Но он все-таки вырвался из этой толпы, убежал с этой площади; и вскочив, может быть, в уже отходивший троллейбус, – и вновь, наконец, возвратившись домой, – закрыв дверь и задернув шторы: нет, нет – думал он – так не может, не может, не может более продолжаться.

Так не может более продолжаться… и после долгой, мучительной, наполовину бессонной, наверное, ночи, он, Макс, – на следующий день – не встал с постели и не пошел: никуда; почти до вечера пролежал он: лицом к стене, отдавшись: боли, отчаянию; и лишь через два, через три, через пять, может быть, дней, вновь (с тайной дрожью и не очень веря в успех…) – рано утром и по уже зимним, заснеженным улицам, отправился… нет, он вовсе не намерен был больше платить свою дань, но весьма решительно и вопреки всем препятствиям и всем возражениям, выговорив себе – у ненавистно-неописуемого – целый год свободы (что, в конечном счете, оказалось совсем не так трудно, как он ожидал…) – вновь, теперь уже окончательно, возвратился домой, – вошел в комнату, закрыл дверь, задернул шторы, помедлил… осень (думаю я…) – осень, введение, кончилась, зима же, действительно, началась.

33

И вот так (думаю я теперь…) – вот так, раскачиваясь: между выходом в мир и уходом в себя, – то устремляясь вперед, то поворачивая обратно, – вот так и движется наша жизнь: куда-то.

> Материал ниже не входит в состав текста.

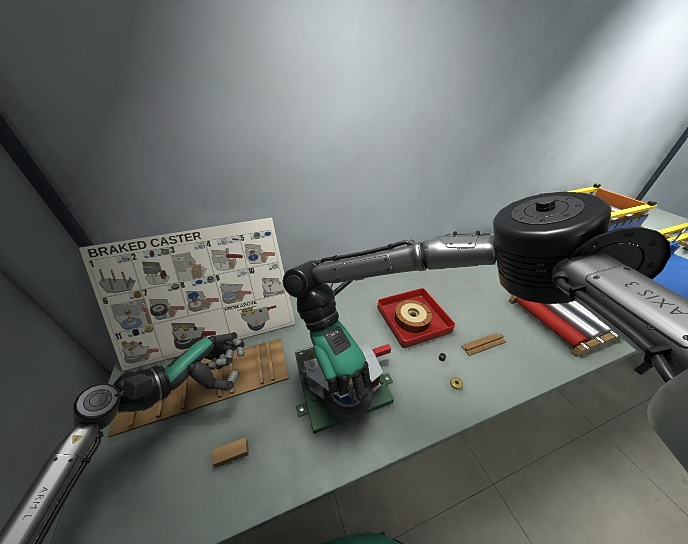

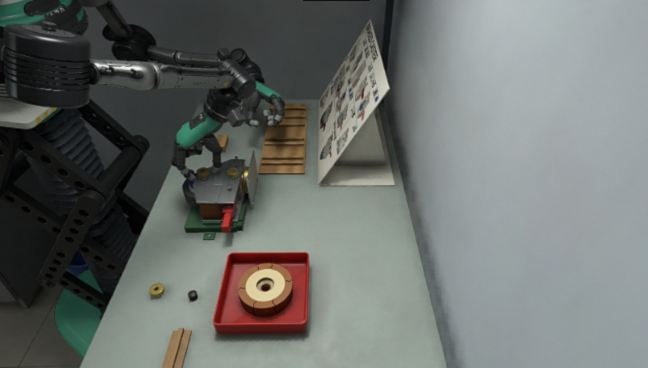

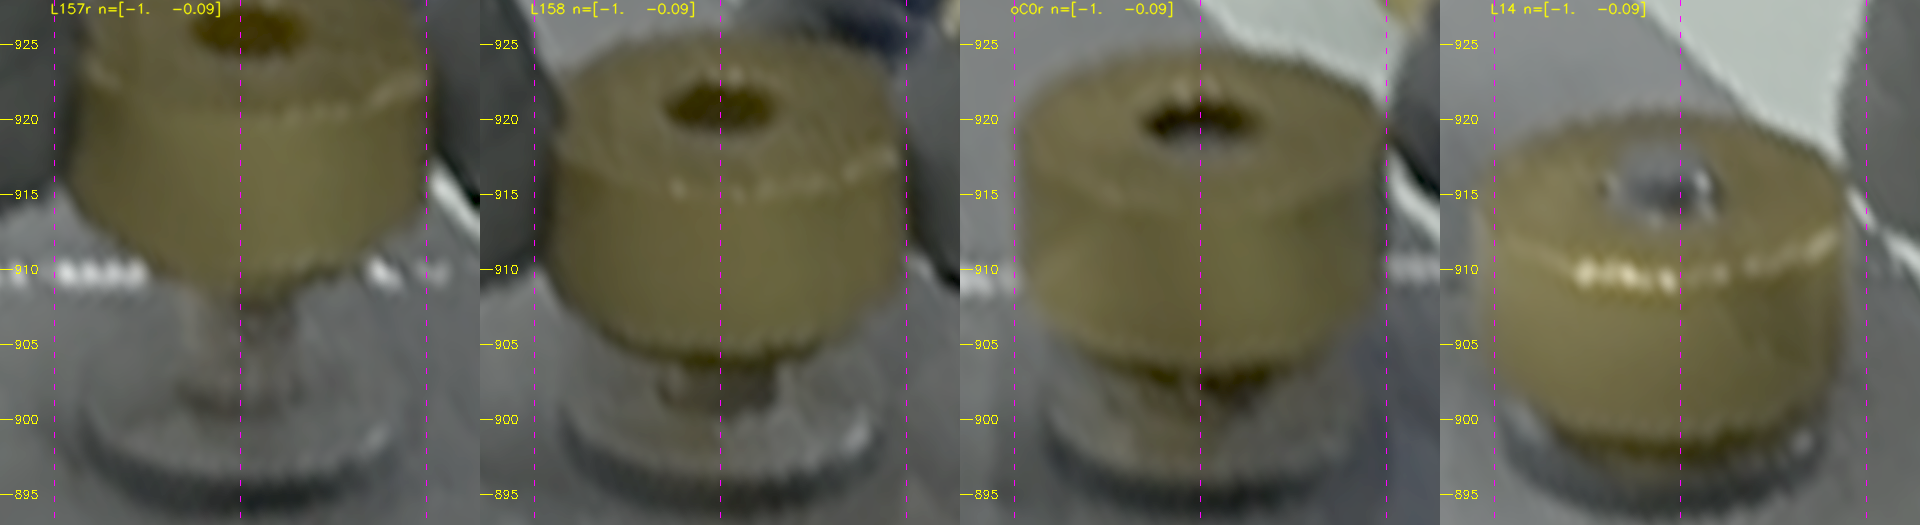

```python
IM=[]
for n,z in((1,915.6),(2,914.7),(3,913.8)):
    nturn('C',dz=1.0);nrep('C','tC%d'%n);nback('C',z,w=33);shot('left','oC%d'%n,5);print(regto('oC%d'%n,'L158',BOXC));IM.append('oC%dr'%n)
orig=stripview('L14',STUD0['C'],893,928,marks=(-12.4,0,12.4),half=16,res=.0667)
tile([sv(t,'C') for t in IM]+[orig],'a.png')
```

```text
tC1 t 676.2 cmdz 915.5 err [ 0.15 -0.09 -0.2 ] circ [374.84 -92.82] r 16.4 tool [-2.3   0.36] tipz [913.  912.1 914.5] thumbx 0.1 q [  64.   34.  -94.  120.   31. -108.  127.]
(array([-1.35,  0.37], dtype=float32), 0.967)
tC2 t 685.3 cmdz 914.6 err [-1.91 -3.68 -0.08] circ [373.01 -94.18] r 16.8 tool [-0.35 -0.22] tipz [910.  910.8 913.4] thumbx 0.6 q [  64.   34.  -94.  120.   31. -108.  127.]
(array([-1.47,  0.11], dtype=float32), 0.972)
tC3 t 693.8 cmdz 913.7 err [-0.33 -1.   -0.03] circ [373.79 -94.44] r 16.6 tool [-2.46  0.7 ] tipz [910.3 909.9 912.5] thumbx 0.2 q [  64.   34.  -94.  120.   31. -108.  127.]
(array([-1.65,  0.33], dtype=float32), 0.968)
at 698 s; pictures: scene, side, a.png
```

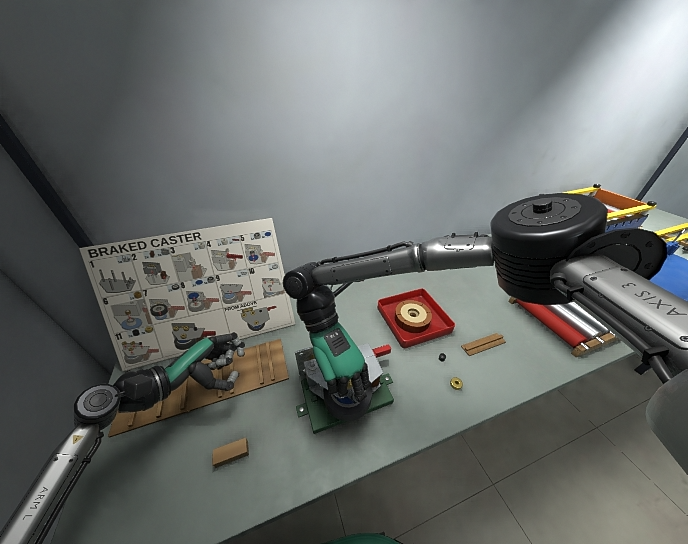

Зима началась, следовательно; – но если (так думаю я теперь…) – если предыдущая зима была теплой, темной и снежной, а за два года до этого – ясной, крепкой, морозной, – эта была: какой же? Он, Макс, почти не заметил ее, быть может; но и я (теперь, здесь, поворачивая…) – как я ни всматриваюсь, как ни напрягаю я зрение – я вижу лишь отдельные дни, совсем непохожие друг на друга. Она была пасмурной, солнечной, – холодной и теплой одновременно; была пурга, была слякоть; был мороз, была оттепель; – и как ни пытаюсь я составить из всего этого нечто целое, некую зиму – все это кружится, кружится предо мною, наплывает, расплывается, исчезает. Она была никакой, одним словом; – но это вовсе, конечно, не значит, что ее – не было. Она была, без всяких сомнений; и она была долгой, мучительно долгой, эта зима; она тянулась, и длилась, и медлила; – и он, Макс, уже почти не верил, быть может, что она когда-нибудь – кончится.

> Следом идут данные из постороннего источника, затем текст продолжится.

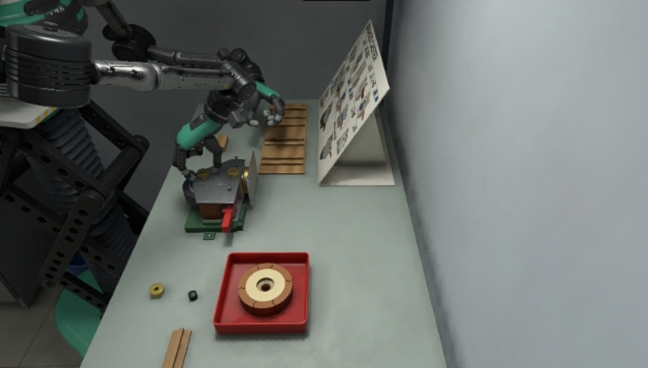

А впрочем (думаю я…) – сколько же времени она, собственно, длилась? Она (так думаю я теперь…) – странным, и удивительным, и даже, отчасти, пугающим меня образом, совпала – для него, Макса, – с зимою: в самом простом, самом обычном, календарном понимании этого слова. Пошел снег: зима началась; – и потом, когда снег перестал – и растаял: зима, сразу же и во всех смыслах, кончилась; и он, Макс, как будто вдруг вышел и выскочил из нее: во что-то иное, на нее, зиму, совсем, совсем непохожее.

И значит (думаю я теперь…) – речь идет, значит, о каких-нибудь четырех, или, допустим, четырех с половиною месяцах. – Но для него, Макса, эти четыре (с половиною, предположим…) месяца – эта зима, следовательно: для него она длилась не просто долго – мучительно долго; он не знал, разумеется, не знал и не мог знать, как и чем она кончится; конца ей, во всяком случае, не было видно; он, Макс, уже почти не верил в него, быть может: и как если бы (так думаю я теперь…) – как если бы, отдавшись ей, этой зиме, он шел вместе с нею – как если бы она вела его не куда-то вперед (к некоей, скажем, весне…) – но как если бы она уводила его куда-то в сторону, все дальше и дальше: по каким-то (думаю я.) – по каким-то своим, тайным, и зимним, и темным, и запутанным, и опасным, и затерянным, в снегу, в темноте исчезавшим, терявшимся тропам.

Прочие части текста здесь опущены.